Pienso en ella, mientras leo el que parece ser el final de Ca la Seu, el negocio de cuerdas que abrió en 1510, y que de principio a fin siempre estuvo en manos de la misma familia. Los últimos fueron los hermanos Monserrat Frontera. Esta semana ha salido el anuncio de venta de todo el edificio, casi 700 metros cuadrados, por 9,2 millones de euros. Hasta cinco inmobiliarias buscan a quien pueda soltar semejante cantidad.

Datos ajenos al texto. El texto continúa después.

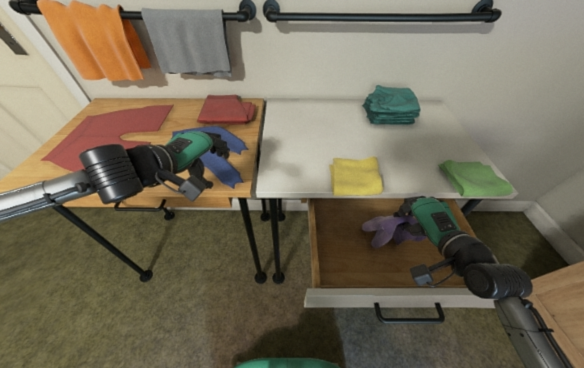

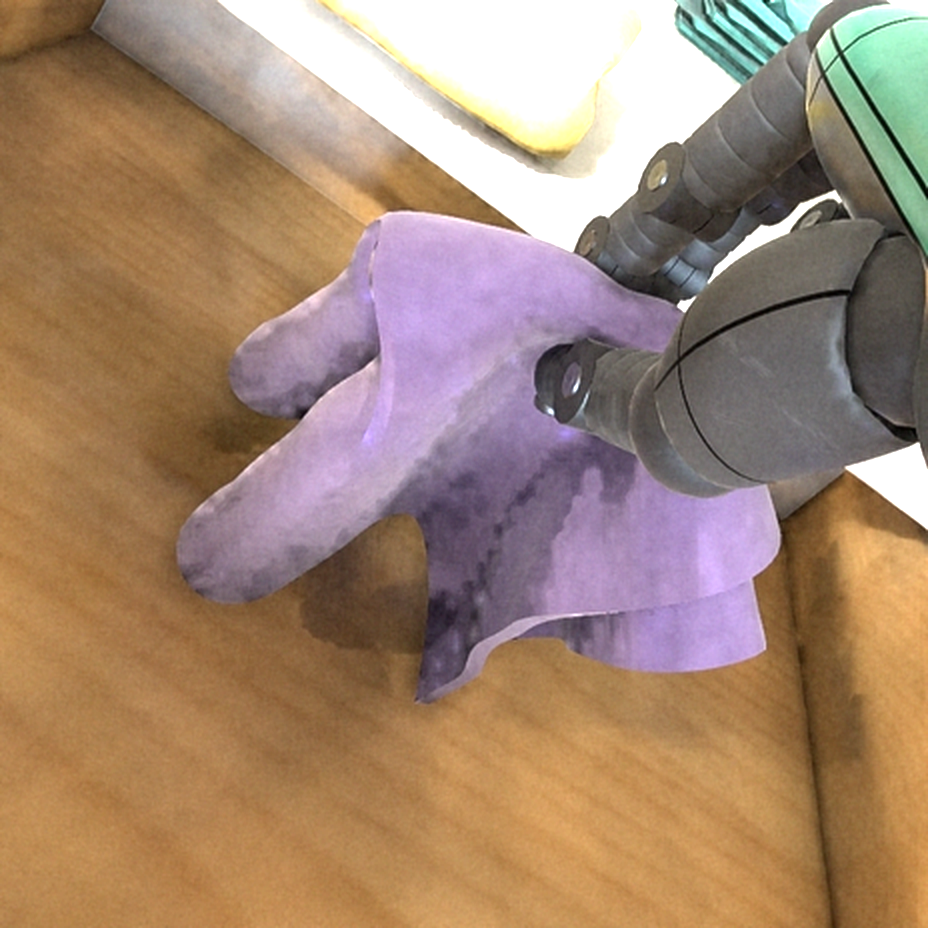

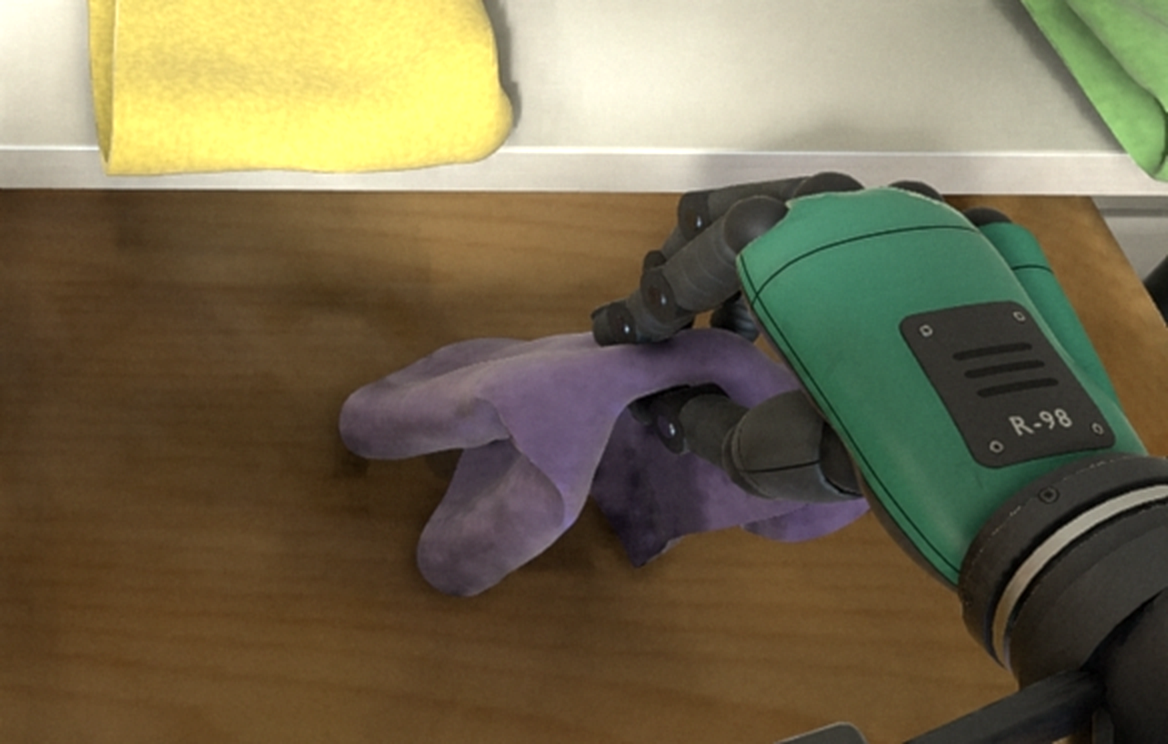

Donde durante siglos, los artesanos tejieron alfombras, cestas, sàrries, estormies, esterillas, todo tipo de enseres de esparto, mimbre, palmito, junco y cáñamo se alojarán los vehículos de los nuevos propietarios, en una de las esquinas de Canamunt que trenzó hasta los ochenta nuestra historia.
Después, acabó convertido en bar, regentado por Malaky, uno de los hijos del escritor Kerrigan, y Carolina Peronneau, que supieron mantener la esencia de Ca la Seu. Ella fue la última en regentarlo, vivió en sus carnes la historia de la desaparición de un barrio que se ha convertido en el reclamo inmobiliario de una ciudad vendida al mejor postor. Fue el inversor sueco Jimmy Brodesson quien se hizo con el edificio, que tras una reforma que le ha dado la vuelta al calcetín, lo ha puesto a la venta como vivienda unifamiliar por más de nueve millones de euros.
En el corazón de la crisis de viviendas, donde conseguir un alquiler o la compra de un lugar donde vivir se ha convertido en una pesadilla para el común de los mortales, una familia –o a ver quién, y en qué modalidad– se instalará en un edificio con piscina, cinco dormitorios y hasta siete baños. El aparcamiento del inmueble se situará donde las manos de los artesanos Monserrat trenzaron nudos para hacer sàrries y otros enseres de cuerda que abastecieron a los de aquí y a los de allá. A mí se me hace un nudo en la garganta.
Releo el libro conversación Cuerdas y recuerdos en sa Gerreria, que mantuvieron Andreu Monserrat Frontera y el escritor Avelino Hernández, que urden con palabras una historia más que ha desaparecido, aunque seamos muchos los que intentamos mantener su recuerdo, como Toni Sorell, que salvaguarda los rótulos de la ciudad desvanecida en una iniciativa esperanzadora. Se trata de la adopción de letreros de negocios de Palma, que él encuentra, y que la empresa local Tot Herba custodia en sus almacenes. Se trata de poner en valor lo que para muchos no es nada y, sin embargo, es un pespunte más en la historia de nuestras ciudades, de nuestros pueblos, de los lugares nuestros. Así se ha salvado el letrero de Ca la Seu, su último nudo.